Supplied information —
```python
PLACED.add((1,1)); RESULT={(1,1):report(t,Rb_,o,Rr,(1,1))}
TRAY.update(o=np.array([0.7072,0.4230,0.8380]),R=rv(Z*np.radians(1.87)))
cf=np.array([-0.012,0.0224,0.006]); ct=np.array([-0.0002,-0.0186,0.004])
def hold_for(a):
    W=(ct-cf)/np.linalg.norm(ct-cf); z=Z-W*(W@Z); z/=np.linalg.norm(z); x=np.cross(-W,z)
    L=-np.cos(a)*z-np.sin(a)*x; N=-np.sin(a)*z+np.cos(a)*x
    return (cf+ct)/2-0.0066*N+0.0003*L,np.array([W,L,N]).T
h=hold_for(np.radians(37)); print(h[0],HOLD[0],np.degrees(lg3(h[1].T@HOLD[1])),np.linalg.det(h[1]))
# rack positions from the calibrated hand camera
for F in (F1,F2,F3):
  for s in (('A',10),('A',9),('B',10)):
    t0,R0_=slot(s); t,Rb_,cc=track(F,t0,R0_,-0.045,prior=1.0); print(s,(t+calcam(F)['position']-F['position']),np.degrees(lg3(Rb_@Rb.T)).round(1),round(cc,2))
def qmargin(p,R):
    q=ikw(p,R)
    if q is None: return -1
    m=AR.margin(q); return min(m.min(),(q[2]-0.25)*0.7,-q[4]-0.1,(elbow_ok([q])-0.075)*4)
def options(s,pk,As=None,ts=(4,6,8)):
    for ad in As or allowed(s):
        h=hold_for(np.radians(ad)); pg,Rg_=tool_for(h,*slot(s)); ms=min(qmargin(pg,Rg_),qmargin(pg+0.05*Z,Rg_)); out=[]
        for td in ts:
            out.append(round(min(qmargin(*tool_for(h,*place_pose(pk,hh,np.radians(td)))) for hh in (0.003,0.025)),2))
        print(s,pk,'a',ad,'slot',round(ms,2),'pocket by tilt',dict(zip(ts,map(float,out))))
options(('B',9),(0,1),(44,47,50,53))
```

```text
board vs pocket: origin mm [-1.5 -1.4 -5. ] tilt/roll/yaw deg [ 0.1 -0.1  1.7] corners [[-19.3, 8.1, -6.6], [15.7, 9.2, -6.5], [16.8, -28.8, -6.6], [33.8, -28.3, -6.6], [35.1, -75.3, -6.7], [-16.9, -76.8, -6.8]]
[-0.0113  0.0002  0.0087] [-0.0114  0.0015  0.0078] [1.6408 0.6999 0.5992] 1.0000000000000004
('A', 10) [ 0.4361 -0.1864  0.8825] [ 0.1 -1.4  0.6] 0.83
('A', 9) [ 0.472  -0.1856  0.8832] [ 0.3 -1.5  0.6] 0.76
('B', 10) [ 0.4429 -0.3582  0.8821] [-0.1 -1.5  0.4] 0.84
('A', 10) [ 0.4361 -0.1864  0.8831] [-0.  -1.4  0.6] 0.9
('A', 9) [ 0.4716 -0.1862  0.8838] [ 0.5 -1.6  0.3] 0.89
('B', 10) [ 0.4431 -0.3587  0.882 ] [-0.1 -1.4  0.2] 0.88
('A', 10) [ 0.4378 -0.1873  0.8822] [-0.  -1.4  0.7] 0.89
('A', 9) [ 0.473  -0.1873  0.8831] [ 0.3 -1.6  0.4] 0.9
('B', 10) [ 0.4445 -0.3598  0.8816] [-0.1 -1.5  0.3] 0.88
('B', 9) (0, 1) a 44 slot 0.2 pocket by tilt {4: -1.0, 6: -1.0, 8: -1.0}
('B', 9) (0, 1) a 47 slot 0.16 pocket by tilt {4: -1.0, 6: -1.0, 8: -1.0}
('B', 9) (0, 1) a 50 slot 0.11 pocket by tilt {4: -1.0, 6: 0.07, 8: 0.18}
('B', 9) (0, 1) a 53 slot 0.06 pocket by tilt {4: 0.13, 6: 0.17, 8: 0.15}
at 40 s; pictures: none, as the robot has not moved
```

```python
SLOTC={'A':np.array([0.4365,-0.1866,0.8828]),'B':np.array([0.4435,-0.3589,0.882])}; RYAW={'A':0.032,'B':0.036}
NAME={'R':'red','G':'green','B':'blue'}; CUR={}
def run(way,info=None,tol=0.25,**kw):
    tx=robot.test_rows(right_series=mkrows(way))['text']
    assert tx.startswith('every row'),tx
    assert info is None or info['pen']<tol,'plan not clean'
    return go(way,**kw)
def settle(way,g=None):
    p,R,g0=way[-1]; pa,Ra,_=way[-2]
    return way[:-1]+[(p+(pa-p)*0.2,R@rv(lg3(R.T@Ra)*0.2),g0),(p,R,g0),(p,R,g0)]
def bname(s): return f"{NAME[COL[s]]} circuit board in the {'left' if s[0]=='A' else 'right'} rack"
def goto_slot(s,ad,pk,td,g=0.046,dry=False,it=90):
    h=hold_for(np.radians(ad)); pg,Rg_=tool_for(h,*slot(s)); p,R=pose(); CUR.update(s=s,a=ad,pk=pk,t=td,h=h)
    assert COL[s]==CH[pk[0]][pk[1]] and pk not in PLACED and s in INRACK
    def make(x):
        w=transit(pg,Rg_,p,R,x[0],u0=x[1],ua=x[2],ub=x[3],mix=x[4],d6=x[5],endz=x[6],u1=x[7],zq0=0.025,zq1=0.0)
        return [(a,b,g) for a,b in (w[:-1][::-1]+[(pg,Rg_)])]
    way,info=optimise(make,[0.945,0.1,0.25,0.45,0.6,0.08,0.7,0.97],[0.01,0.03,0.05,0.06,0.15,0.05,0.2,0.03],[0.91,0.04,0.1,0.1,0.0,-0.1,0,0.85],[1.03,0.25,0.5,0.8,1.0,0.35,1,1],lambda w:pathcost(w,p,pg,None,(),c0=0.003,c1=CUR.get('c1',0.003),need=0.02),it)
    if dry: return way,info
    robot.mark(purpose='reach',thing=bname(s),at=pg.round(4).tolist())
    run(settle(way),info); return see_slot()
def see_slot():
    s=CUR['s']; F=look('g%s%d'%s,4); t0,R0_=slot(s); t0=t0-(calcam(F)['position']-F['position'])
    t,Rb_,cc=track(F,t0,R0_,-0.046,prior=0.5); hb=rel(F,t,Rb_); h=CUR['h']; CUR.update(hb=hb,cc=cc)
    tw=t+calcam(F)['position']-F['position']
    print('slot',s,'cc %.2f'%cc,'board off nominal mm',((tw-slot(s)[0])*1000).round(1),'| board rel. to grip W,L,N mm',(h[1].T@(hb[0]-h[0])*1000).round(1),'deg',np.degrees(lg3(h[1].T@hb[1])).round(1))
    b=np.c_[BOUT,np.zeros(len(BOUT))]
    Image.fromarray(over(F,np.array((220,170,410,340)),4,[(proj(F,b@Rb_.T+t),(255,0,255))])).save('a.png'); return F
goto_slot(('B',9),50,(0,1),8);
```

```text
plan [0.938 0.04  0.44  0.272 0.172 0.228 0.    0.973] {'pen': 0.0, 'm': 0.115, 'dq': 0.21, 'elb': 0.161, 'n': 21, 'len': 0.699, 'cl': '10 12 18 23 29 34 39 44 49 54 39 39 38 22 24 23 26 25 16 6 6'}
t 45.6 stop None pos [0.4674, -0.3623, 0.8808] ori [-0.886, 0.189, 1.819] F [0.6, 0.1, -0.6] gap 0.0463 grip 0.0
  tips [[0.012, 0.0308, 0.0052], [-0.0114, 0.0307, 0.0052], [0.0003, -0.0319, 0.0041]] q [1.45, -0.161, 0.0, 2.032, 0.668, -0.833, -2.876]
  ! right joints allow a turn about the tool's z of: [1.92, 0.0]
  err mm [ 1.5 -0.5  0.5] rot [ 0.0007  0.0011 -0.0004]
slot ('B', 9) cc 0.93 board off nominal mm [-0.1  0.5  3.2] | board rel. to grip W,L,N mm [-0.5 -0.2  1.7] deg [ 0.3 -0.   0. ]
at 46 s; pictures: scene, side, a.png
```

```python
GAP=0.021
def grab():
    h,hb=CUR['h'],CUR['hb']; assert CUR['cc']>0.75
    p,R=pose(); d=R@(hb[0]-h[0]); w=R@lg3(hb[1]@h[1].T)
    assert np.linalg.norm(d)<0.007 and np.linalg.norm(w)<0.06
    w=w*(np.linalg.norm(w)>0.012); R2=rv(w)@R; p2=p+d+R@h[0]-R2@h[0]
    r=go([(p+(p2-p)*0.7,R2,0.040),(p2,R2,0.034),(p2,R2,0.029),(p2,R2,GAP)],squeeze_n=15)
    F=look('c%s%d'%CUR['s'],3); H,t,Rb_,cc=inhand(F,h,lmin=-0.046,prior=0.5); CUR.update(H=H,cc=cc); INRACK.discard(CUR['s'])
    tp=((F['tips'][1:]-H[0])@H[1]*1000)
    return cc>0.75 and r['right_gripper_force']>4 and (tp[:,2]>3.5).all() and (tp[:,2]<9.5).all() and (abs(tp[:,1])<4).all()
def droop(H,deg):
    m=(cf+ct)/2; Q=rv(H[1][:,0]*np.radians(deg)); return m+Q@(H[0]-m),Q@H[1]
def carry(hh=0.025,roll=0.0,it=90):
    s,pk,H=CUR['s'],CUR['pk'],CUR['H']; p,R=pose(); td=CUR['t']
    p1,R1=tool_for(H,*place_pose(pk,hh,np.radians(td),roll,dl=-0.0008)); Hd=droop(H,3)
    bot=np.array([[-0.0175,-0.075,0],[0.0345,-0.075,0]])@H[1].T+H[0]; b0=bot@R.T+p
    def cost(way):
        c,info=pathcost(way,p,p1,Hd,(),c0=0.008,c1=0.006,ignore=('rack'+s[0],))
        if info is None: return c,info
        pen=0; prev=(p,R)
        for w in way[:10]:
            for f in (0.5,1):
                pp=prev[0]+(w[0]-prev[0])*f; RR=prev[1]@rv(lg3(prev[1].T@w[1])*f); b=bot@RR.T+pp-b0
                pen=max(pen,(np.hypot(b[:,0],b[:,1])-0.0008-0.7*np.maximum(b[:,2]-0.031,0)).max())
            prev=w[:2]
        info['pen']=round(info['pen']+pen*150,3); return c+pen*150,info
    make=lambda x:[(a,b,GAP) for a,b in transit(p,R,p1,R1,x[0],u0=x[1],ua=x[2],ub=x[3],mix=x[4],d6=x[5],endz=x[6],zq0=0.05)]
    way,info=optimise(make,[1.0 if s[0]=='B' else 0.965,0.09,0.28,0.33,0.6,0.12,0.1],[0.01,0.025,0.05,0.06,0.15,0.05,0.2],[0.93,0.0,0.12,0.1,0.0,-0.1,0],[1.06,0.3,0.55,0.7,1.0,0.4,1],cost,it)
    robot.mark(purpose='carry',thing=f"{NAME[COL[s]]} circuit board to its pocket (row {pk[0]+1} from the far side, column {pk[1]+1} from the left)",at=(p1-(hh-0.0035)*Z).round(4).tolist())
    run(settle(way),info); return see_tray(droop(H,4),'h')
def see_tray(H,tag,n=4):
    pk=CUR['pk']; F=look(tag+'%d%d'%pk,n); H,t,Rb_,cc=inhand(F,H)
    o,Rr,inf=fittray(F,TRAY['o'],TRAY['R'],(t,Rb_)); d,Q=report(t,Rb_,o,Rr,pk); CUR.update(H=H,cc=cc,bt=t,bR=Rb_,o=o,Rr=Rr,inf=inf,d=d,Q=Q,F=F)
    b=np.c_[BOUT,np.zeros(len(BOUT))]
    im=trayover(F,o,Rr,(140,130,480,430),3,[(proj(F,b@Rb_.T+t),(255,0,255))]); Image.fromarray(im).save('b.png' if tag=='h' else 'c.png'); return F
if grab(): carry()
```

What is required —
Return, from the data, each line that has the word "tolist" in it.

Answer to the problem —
    robot.mark(purpose='reach',thing=bname(s),at=pg.round(4).tolist())
    robot.mark(purpose='carry',thing=f"{NAME[COL[s]]} circuit board to its pocket (row {pk[0]+1} from the far side, column {pk[1]+1} from the left)",at=(p1-(hh-0.0035)*Z).round(4).tolist())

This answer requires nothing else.